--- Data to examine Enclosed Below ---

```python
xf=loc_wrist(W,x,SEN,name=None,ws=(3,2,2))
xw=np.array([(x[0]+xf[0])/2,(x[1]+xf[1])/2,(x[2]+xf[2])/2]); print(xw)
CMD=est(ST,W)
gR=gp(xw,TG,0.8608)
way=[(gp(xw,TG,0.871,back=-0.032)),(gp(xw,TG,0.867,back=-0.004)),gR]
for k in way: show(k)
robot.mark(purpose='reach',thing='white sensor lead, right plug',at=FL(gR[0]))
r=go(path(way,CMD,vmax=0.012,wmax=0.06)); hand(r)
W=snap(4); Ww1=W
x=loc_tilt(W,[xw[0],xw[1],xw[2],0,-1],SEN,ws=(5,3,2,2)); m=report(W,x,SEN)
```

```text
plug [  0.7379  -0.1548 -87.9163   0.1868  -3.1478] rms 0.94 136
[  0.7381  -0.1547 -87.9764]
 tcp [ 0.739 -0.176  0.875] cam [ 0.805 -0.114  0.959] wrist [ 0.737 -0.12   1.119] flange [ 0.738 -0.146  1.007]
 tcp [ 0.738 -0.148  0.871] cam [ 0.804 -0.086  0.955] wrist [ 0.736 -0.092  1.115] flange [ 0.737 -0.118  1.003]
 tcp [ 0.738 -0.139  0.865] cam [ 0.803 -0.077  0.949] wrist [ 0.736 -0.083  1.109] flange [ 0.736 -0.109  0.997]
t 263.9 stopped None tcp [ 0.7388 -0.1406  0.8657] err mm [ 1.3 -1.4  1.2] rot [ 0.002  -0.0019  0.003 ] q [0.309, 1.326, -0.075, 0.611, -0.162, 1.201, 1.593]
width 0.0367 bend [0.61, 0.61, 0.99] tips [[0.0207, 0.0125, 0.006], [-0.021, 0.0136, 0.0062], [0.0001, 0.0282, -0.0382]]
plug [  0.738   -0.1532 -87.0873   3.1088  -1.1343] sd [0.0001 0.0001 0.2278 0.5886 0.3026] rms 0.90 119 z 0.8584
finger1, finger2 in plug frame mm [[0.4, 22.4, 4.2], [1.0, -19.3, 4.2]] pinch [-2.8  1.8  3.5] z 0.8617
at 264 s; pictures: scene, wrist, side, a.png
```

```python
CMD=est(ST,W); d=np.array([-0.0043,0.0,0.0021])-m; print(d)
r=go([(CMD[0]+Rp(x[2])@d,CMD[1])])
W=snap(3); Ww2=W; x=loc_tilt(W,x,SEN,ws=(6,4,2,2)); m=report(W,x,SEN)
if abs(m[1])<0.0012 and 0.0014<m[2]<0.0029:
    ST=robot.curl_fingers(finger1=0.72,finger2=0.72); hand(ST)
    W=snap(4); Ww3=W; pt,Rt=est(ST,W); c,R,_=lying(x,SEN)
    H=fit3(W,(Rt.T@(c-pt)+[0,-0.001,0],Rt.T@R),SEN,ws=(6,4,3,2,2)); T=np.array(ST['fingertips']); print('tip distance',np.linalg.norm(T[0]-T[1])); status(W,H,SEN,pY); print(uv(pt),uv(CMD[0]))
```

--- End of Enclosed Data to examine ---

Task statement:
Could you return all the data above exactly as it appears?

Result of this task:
```python
xf=loc_wrist(W,x,SEN,name=None,ws=(3,2,2))
xw=np.array([(x[0]+xf[0])/2,(x[1]+xf[1])/2,(x[2]+xf[2])/2]); print(xw)
CMD=est(ST,W)
gR=gp(xw,TG,0.8608)
way=[(gp(xw,TG,0.871,back=-0.032)),(gp(xw,TG,0.867,back=-0.004)),gR]
for k in way: show(k)
robot.mark(purpose='reach',thing='white sensor lead, right plug',at=FL(gR[0]))
r=go(path(way,CMD,vmax=0.012,wmax=0.06)); hand(r)
W=snap(4); Ww1=W
x=loc_tilt(W,[xw[0],xw[1],xw[2],0,-1],SEN,ws=(5,3,2,2)); m=report(W,x,SEN)
```

```text
plug [  0.7379  -0.1548 -87.9163   0.1868  -3.1478] rms 0.94 136
[  0.7381  -0.1547 -87.9764]
 tcp [ 0.739 -0.176  0.875] cam [ 0.805 -0.114  0.959] wrist [ 0.737 -0.12   1.119] flange [ 0.738 -0.146  1.007]
 tcp [ 0.738 -0.148  0.871] cam [ 0.804 -0.086  0.955] wrist [ 0.736 -0.092  1.115] flange [ 0.737 -0.118  1.003]
 tcp [ 0.738 -0.139  0.865] cam [ 0.803 -0.077  0.949] wrist [ 0.736 -0.083  1.109] flange [ 0.736 -0.109  0.997]
t 263.9 stopped None tcp [ 0.7388 -0.1406  0.8657] err mm [ 1.3 -1.4  1.2] rot [ 0.002  -0.0019  0.003 ] q [0.309, 1.326, -0.075, 0.611, -0.162, 1.201, 1.593]
width 0.0367 bend [0.61, 0.61, 0.99] tips [[0.0207, 0.0125, 0.006], [-0.021, 0.0136, 0.0062], [0.0001, 0.0282, -0.0382]]
plug [  0.738   -0.1532 -87.0873   3.1088  -1.1343] sd [0.0001 0.0001 0.2278 0.5886 0.3026] rms 0.90 119 z 0.8584
finger1, finger2 in plug frame mm [[0.4, 22.4, 4.2], [1.0, -19.3, 4.2]] pinch [-2.8  1.8  3.5] z 0.8617
at 264 s; pictures: scene, wrist, side, a.png
```

```python
CMD=est(ST,W); d=np.array([-0.0043,0.0,0.0021])-m; print(d)
r=go([(CMD[0]+Rp(x[2])@d,CMD[1])])
W=snap(3); Ww2=W; x=loc_tilt(W,x,SEN,ws=(6,4,2,2)); m=report(W,x,SEN)
if abs(m[1])<0.0012 and 0.0014<m[2]<0.0029:
    ST=robot.curl_fingers(finger1=0.72,finger2=0.72); hand(ST)
    W=snap(4); Ww3=W; pt,Rt=est(ST,W); c,R,_=lying(x,SEN)
    H=fit3(W,(Rt.T@(c-pt)+[0,-0.001,0],Rt.T@R),SEN,ws=(6,4,3,2,2)); T=np.array(ST['fingertips']); print('tip distance',np.linalg.norm(T[0]-T[1])); status(W,H,SEN,pY); print(uv(pt),uv(CMD[0]))
```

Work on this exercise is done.